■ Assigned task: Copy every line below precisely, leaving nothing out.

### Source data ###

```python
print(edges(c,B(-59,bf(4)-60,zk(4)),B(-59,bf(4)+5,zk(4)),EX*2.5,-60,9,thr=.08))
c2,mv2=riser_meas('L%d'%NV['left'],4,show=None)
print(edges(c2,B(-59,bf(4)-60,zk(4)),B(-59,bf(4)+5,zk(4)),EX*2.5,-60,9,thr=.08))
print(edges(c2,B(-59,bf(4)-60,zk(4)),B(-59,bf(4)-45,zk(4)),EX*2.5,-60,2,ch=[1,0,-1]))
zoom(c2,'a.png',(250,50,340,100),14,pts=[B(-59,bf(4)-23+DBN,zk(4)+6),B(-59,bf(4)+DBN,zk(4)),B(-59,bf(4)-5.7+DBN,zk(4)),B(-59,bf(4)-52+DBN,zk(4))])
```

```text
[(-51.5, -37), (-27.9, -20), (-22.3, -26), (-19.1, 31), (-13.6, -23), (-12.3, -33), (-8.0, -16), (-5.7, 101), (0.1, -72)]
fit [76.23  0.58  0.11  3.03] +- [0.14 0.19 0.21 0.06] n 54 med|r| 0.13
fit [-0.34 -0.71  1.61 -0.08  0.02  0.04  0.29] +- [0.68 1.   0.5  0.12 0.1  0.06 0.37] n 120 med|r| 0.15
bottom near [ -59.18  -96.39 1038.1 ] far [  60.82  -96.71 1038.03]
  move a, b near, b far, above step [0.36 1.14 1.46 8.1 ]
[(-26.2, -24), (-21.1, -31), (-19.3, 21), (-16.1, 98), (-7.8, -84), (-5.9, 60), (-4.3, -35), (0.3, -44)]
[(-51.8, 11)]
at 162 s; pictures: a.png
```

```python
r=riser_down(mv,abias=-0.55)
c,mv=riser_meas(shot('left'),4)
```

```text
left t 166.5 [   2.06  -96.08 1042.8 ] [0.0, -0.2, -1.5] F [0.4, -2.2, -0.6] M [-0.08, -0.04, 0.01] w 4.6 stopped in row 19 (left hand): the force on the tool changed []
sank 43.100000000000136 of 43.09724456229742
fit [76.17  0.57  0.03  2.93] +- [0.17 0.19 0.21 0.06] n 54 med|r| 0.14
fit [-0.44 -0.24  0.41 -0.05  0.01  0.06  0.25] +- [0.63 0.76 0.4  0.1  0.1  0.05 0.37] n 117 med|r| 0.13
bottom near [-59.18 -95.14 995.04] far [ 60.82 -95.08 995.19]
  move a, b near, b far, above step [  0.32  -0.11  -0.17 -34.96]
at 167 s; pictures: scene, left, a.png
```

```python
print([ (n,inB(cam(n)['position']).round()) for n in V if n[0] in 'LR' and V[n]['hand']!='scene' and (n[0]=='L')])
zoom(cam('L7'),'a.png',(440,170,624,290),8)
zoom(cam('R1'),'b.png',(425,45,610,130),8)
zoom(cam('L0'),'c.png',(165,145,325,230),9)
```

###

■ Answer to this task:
```python
print(edges(c,B(-59,bf(4)-60,zk(4)),B(-59,bf(4)+5,zk(4)),EX*2.5,-60,9,thr=.08))
c2,mv2=riser_meas('L%d'%NV['left'],4,show=None)
print(edges(c2,B(-59,bf(4)-60,zk(4)),B(-59,bf(4)+5,zk(4)),EX*2.5,-60,9,thr=.08))
print(edges(c2,B(-59,bf(4)-60,zk(4)),B(-59,bf(4)-45,zk(4)),EX*2.5,-60,2,ch=[1,0,-1]))
zoom(c2,'a.png',(250,50,340,100),14,pts=[B(-59,bf(4)-23+DBN,zk(4)+6),B(-59,bf(4)+DBN,zk(4)),B(-59,bf(4)-5.7+DBN,zk(4)),B(-59,bf(4)-52+DBN,zk(4))])
```

```text
[(-51.5, -37), (-27.9, -20), (-22.3, -26), (-19.1, 31), (-13.6, -23), (-12.3, -33), (-8.0, -16), (-5.7, 101), (0.1, -72)]
fit [76.23  0.58  0.11  3.03] +- [0.14 0.19 0.21 0.06] n 54 med|r| 0.13
fit [-0.34 -0.71  1.61 -0.08  0.02  0.04  0.29] +- [0.68 1.   0.5  0.12 0.1  0.06 0.37] n 120 med|r| 0.15
bottom near [ -59.18  -96.39 1038.1 ] far [  60.82  -96.71 1038.03]
  move a, b near, b far, above step [0.36 1.14 1.46 8.1 ]
[(-26.2, -24), (-21.1, -31), (-19.3, 21), (-16.1, 98), (-7.8, -84), (-5.9, 60), (-4.3, -35), (0.3, -44)]
[(-51.8, 11)]
at 162 s; pictures: a.png
```

```python
r=riser_down(mv,abias=-0.55)
c,mv=riser_meas(shot('left'),4)
```

```text
left t 166.5 [   2.06  -96.08 1042.8 ] [0.0, -0.2, -1.5] F [0.4, -2.2, -0.6] M [-0.08, -0.04, 0.01] w 4.6 stopped in row 19 (left hand): the force on the tool changed []
sank 43.100000000000136 of 43.09724456229742
fit [76.17  0.57  0.03  2.93] +- [0.17 0.19 0.21 0.06] n 54 med|r| 0.14
fit [-0.44 -0.24  0.41 -0.05  0.01  0.06  0.25] +- [0.63 0.76 0.4  0.1  0.1  0.05 0.37] n 117 med|r| 0.13
bottom near [-59.18 -95.14 995.04] far [ 60.82 -95.08 995.19]
  move a, b near, b far, above step [  0.32  -0.11  -0.17 -34.96]
at 167 s; pictures: scene, left, a.png
```

```python
print([ (n,inB(cam(n)['position']).round()) for n in V if n[0] in 'LR' and V[n]['hand']!='scene' and (n[0]=='L')])
zoom(cam('L7'),'a.png',(440,170,624,290),8)
zoom(cam('R1'),'b.png',(425,45,610,130),8)
zoom(cam('L0'),'c.png',(165,145,325,230),9)
```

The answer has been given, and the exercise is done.